La majeure partie du territoire est formée de caps rocheux parsemés de petits étangs et les sols sont très sablonneux surtout près de la Baie. Les plages, très propre et d’un sable étonnamment fin, pourraient rivaliser avec celles des grandes destinations touristiques! Toutefois, la surabondance de moustiques, les vents froids et l’eau glaciale, parsemée de glaciers même au cœur de l’été, rendent la baignade peu invitante. Les pessières à épinette noire (Picea mariana) dominent le couvert forestier, accompagnées notamment de bouleau glanduleux (Betula glandulosa), d’aulne rugueux (Alnus rugosa), du myrique baumier (Myrica gale), parfois du mélèze laricin (Larix laricina) et d’autres essences diverses en plus faible proportion. On y retrouve de très grande quantité de thé du labrador (Rhododendron groenlandicum) et son cousin nordique le petit thé du labrador (Rhododendron subarcticum), de nombreux petits fruits, comme des bleuets, camarines, chicoutées, canneberges et airelles rouges. Par endroits, on observe des pessières où le sol est tapissé de lichens du genre Cladonia, particulièrement Cladonia stellaris. Dans certaines zones, surtout près des cours d’eau, le sol peut devenir plus mousseux, avec un couvert forestier plus présent et une couche d’humus plus épaisse, offrant un milieu favorable à une grande diversité de champignons.


En 2024, notre arrivée à Kuujjuarapik a eu lieu le 2 septembre, soit lors de la fête du Travail. Comme les épiceries étaient fermées, nous n’avions à notre disposition que des pâtes et quelques épices à la station du CEN. Heureusement, nous avons eu la chance de trouver des pieds-de-mouton au cours de la journée, ce qui a permis d’agrémenter notre repas en attendant l’ouverture de l’épicerie le lendemain.

Lactarius repraesentaneus et Lactarius detterimus sont particulièrement abondants dans la région.


Bien que les résultats de séquençage demeurent non concluants, les espèces du genre Leccinum les plus probables incluent Leccinum rotundifoliae, associé au bouleau glanduleux (Betula glandulosa), très abondant dans la région, ainsi que Leccinum piceinum et Leccinum astrostipitatum. Certains spécimens (probablement L. rotundifoliae) poussaient en terrain découvert, ce qui a entraîné un craquèlement marqué du chapeau en raison d’une exposition prolongée au soleil. La dernière photo illustre le bleuissement particulièrement intense observé chez l’un des échantillons récoltés (Figure 5).

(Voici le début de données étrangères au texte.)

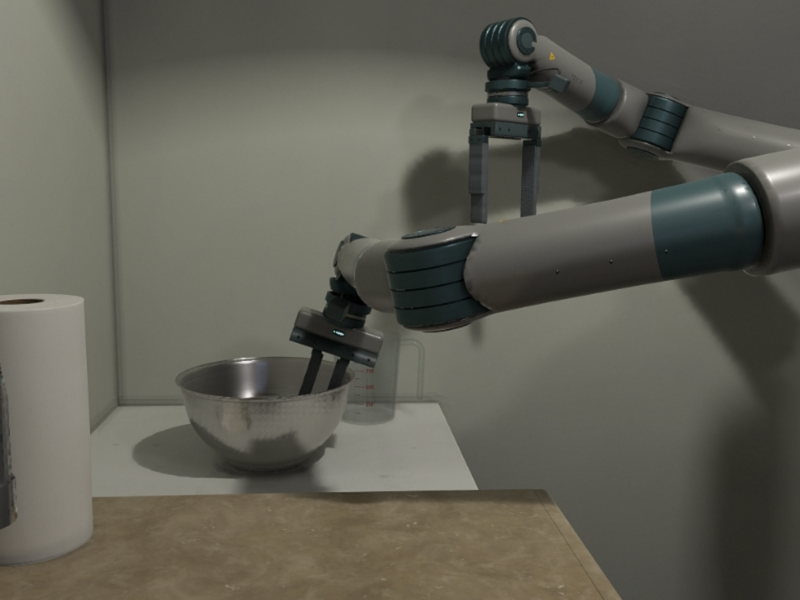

Truffes et autres champignons hypogés nordiques
Autour des épinettes se trouvait parfois de grand tapis de mousse facilitant largement la recherche de champignons souterrains. Il était ainsi possible de relever les tapis de mousse et regarder la présence d’hypogé avant de les redéposer! Quelle belle surprise de trouver, pour la première fois à ma connaissance, des hypogés incluant des truffes dans les régions nordiques du Nunavik!

Il s’agit du 2e report de cette espèce au Québec (le 1er par Véronique Cloutier), il était recherché depuis de nombreuses années! Il s’agit d’un hypogé bleuissant aussi vivement que Gyroporus cyanescens et se classant génétiquement parmi les Leccinum.